As well as lots of Madonna memorabilia, the new owner Jerry Licardi — who had no idea who the locker belonged to when he bought it — found a large collection of knives, a topless photo of Hoskins showing off a Madonna tattoo on his stomach, hand-written rants and photos of the singer.

He also discovered a collection of dolls — one with no head — and some home videos of young children in a school play, kids playing with a camera and a woman reading lines from a soap opera.

Investigators said they found the contents worrying as Hoskins has no known children.
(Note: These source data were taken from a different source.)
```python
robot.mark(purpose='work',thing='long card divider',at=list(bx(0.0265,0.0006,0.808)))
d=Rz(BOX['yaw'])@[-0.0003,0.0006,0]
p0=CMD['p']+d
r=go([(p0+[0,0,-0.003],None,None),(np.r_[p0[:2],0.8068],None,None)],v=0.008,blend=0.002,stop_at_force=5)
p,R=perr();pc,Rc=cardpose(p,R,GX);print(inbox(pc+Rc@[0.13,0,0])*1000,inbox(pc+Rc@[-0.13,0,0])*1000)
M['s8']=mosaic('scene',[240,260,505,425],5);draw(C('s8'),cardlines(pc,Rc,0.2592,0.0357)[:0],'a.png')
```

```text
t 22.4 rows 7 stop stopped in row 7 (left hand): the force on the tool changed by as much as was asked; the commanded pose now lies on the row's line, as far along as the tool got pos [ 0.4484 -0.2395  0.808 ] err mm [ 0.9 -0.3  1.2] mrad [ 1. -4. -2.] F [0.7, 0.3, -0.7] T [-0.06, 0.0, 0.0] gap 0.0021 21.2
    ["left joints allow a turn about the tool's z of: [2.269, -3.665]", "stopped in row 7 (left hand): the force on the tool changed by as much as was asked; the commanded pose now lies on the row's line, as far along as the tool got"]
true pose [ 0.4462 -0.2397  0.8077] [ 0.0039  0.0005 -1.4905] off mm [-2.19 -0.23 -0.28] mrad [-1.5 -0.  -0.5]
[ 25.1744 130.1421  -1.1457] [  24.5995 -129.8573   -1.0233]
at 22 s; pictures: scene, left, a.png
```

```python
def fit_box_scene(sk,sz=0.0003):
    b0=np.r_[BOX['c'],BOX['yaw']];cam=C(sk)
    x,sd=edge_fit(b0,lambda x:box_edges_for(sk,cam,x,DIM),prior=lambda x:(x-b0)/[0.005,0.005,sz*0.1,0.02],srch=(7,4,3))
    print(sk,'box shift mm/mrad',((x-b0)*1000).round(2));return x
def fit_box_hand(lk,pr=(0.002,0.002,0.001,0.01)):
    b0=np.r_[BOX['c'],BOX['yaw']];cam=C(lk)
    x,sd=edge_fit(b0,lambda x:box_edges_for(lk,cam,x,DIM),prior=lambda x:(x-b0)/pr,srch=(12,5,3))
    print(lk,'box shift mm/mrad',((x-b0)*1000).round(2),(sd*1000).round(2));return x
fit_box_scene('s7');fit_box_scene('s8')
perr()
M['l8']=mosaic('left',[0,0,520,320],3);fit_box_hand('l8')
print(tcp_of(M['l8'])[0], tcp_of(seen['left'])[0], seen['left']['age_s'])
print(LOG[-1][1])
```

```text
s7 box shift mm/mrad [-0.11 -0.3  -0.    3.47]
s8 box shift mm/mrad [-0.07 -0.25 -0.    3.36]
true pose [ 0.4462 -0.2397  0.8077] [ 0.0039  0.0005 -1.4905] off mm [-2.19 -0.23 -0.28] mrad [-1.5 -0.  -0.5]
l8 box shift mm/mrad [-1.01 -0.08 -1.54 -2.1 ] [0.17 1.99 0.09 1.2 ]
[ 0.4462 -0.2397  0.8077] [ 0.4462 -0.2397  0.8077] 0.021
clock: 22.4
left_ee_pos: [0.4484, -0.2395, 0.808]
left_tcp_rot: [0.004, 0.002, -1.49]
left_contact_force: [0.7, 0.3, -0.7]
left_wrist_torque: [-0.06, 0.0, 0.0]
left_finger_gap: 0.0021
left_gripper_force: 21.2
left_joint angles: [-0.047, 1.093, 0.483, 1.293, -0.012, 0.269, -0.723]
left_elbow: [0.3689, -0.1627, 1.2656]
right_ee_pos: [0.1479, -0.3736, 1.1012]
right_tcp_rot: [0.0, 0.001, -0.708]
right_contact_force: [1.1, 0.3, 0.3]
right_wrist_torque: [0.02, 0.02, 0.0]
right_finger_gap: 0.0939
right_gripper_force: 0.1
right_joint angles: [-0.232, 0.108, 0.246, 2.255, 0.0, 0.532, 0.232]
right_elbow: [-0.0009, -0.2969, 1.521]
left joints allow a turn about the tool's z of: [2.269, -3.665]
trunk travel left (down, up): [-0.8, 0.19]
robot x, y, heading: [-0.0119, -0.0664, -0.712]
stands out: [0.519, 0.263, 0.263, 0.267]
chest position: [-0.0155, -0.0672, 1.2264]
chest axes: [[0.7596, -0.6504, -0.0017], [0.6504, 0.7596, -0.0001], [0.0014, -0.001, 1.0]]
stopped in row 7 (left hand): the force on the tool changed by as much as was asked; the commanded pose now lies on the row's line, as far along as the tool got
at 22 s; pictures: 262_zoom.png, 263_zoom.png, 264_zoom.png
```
“I think the knives, the tattoo on the stomach, the photos of Madonna – this man is still focused on her and that is what concerns always,” former Los Angeles homicide detectives Sergio Robleto told KCAL-TV.

Referring to the headless doll, Robleto, now a private investigator, added, “That, to say the least, bothered me because, is he focusing on something else now? To me that meant real danger … it didn’t look good to me.”

Police took photos of the belongings but did not take any as evidence as there are no investigations against Hoskins active at present.

Hoskins, who once scaled a wall at the star’s Hollywood home and threatened to cut her throat from ear to ear, escaped from a psychiatric hospital earlier in February. He was nabbed near the Norwalk, Calif., facility from which he escaped.

Police described him as “a very psychotic man when not taking his medication” with “very violent tendencies.”

He was jailed for 10 years in 1996 and after his release was transferred to a hospital where he was determined to be a “mentally disturbed offender,” police said.

Last July, about a year after his release from that hospital, he was arrested again and sent to the Metropolitan State Hospital in Norwalk, southeast of Los Angeles.